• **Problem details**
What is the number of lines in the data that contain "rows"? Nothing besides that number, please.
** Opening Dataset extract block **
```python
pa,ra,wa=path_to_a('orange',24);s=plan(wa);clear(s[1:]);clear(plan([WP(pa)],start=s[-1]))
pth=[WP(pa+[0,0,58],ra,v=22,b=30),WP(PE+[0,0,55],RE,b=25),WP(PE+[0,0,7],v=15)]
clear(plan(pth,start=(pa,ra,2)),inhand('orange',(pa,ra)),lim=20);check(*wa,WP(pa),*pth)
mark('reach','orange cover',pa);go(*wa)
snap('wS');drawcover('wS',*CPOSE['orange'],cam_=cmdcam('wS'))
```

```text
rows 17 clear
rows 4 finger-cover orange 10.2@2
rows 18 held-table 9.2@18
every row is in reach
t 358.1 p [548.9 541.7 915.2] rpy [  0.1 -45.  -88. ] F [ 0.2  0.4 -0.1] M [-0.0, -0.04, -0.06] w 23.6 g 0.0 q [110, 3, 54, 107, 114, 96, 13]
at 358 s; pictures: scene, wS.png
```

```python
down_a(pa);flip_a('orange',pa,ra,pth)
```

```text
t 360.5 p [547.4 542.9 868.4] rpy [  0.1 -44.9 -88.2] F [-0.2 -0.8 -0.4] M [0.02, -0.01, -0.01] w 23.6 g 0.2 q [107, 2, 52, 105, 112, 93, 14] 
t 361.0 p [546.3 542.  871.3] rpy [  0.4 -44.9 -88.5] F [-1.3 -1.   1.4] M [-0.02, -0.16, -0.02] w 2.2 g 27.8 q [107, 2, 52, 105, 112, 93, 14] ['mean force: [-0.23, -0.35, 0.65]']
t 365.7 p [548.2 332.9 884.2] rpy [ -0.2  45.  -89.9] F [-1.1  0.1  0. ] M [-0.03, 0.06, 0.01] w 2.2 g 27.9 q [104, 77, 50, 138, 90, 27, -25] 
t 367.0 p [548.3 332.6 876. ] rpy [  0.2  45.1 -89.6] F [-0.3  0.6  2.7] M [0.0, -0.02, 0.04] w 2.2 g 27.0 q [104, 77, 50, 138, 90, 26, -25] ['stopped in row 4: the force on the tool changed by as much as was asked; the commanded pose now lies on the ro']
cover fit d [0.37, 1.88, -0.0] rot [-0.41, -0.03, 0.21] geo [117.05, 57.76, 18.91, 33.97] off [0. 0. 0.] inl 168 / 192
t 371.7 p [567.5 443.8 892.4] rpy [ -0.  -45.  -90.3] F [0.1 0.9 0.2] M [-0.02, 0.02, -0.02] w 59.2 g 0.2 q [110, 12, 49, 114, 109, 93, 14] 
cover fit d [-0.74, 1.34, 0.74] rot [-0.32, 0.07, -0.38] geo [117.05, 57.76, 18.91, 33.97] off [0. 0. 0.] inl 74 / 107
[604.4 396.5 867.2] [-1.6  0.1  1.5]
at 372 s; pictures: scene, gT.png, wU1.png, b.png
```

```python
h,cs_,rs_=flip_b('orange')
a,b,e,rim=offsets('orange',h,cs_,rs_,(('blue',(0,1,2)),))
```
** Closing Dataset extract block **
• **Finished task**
3